Wow, really good product photography is hard.
And really good clothes product photography is really hard. I have been shooting and editing some clothing products for an ecommerce web site and it has been a long learning process. Achieving the product shot above required the research, understanding and practice of a whole bunch of techniques in photography, photoshop and product dressing/styling.
The site wanted to achieve what I discovered is mostly referred to as a Ghosted Mannequin style of product shot for the clothes on their site. We were all calling it the invisible man technique. Show the clothes in 3D as if they are being worn by a person, but, erase any view of the person and show the insides of the clothing where the person would have been.
At first, although I thought that this technique looked great, I thought it was overkill. For an ecommerce site with lots of products for sale, surely the time taken to make these 3D Ghosted Mannequin style images would be excessive. Why not lay the clothing flat and photograph it like that.
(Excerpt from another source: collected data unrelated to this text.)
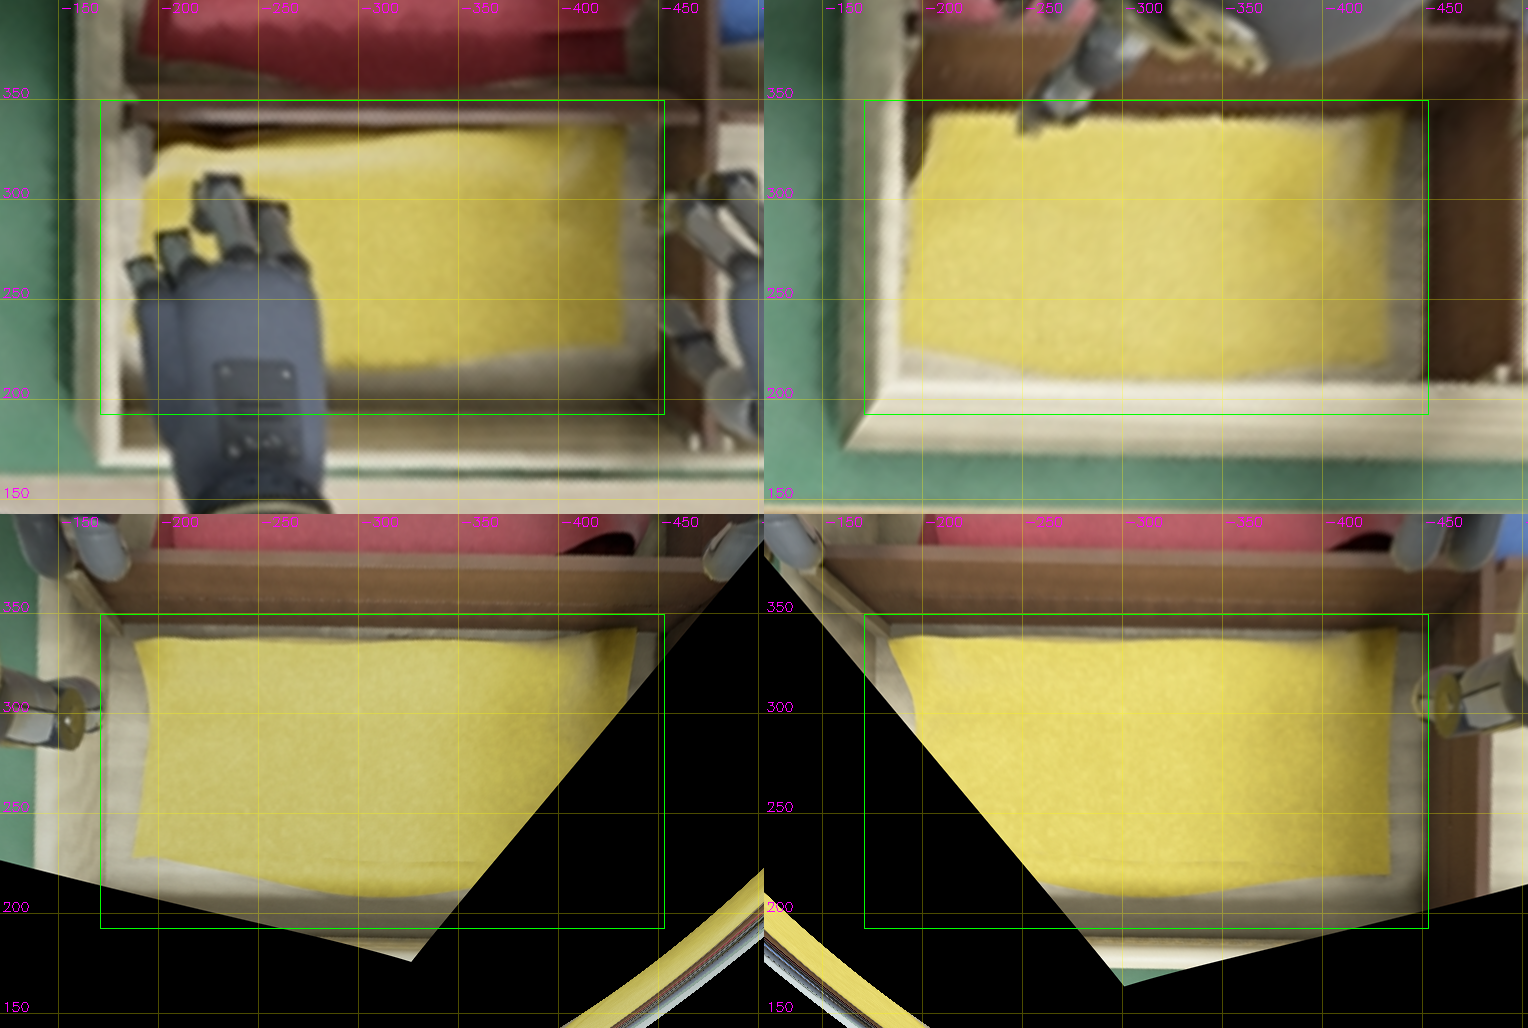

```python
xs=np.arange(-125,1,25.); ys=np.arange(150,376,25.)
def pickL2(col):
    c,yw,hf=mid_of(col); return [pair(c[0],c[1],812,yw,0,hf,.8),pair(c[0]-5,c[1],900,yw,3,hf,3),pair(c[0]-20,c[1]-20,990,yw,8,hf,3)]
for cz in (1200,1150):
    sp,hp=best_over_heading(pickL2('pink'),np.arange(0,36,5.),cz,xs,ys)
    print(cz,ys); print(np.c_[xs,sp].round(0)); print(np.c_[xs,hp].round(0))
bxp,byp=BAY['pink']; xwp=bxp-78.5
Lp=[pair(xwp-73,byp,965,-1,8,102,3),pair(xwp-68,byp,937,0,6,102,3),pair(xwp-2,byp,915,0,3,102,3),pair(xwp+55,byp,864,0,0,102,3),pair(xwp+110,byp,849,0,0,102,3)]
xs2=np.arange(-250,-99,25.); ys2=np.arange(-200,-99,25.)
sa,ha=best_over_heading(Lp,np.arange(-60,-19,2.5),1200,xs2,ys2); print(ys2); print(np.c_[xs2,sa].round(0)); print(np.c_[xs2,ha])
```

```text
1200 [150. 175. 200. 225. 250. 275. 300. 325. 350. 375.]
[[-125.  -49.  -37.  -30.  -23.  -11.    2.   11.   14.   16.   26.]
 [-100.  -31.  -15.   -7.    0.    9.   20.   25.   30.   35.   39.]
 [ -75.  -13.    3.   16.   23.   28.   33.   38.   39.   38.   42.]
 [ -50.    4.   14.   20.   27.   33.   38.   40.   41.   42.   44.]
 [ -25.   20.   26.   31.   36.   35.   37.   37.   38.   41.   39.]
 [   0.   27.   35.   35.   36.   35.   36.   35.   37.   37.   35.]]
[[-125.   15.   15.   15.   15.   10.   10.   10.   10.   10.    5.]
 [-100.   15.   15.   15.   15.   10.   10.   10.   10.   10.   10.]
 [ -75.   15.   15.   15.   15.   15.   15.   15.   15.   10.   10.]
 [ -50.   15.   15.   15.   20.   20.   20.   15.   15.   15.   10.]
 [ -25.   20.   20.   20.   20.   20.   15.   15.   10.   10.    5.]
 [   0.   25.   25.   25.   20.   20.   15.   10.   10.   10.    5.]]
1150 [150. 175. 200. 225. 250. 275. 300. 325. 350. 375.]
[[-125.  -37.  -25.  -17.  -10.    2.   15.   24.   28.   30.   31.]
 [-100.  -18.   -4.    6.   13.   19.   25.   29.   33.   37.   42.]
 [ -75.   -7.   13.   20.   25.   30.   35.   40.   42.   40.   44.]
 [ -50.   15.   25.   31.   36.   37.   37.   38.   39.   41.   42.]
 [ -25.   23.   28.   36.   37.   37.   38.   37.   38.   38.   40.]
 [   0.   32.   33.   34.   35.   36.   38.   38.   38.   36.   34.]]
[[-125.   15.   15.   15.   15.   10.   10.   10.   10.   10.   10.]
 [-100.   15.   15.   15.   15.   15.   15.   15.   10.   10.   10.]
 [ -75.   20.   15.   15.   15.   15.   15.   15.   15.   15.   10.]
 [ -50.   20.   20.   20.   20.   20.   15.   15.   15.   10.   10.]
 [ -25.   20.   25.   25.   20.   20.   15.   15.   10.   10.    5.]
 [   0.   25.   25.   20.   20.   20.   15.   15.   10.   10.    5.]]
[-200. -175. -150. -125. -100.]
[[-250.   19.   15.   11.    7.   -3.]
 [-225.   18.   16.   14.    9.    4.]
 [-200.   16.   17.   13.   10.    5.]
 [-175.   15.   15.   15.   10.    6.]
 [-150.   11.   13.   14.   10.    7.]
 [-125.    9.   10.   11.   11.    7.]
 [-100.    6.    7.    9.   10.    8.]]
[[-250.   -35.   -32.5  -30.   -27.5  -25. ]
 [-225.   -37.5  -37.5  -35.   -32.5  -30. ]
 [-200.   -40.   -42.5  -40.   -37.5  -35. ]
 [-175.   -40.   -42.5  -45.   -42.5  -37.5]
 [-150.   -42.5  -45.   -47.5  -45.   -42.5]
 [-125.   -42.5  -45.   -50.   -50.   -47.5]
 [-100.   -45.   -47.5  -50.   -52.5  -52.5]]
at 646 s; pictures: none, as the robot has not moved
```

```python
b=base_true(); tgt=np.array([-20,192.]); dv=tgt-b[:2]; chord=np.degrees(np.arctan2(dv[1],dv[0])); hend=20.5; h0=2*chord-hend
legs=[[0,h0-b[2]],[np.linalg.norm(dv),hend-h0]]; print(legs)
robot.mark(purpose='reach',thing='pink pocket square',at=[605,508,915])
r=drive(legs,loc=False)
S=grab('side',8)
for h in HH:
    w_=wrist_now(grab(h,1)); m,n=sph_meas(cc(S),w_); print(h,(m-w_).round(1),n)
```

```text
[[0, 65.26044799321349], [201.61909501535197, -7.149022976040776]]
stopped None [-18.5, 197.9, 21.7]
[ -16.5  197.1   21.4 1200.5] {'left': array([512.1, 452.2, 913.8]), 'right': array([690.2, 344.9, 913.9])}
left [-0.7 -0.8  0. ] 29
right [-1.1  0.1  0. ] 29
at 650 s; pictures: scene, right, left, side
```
It would be much faster and much easier, wouldn’t it?
I started researching this flat product photography. Laying a garment on a white background and photographing it from above sounds easy enough, and it is, but, the difference between what I can do, and what a clothes stylist can do when laying a garment flat is amazing. You immediately recognise that the eye and the patience required to make a flat garment look good is either something you dedicate a lot of time to learning, or you find another way of doing it.
Putting the item on a mannequin immediately gives the product the shape that it was meant to have and significantly improves the look of the goods. Mannequin shots can look good and if a consistent style is adopted for every shot on a site that shows the mannequins in the product shot, it can certainly look good. I’m not keen on it though, and the site I was shooting for wanted something more. The Ghosted Mannequin technique solved our problems and produced good looking product shots that grab the eye.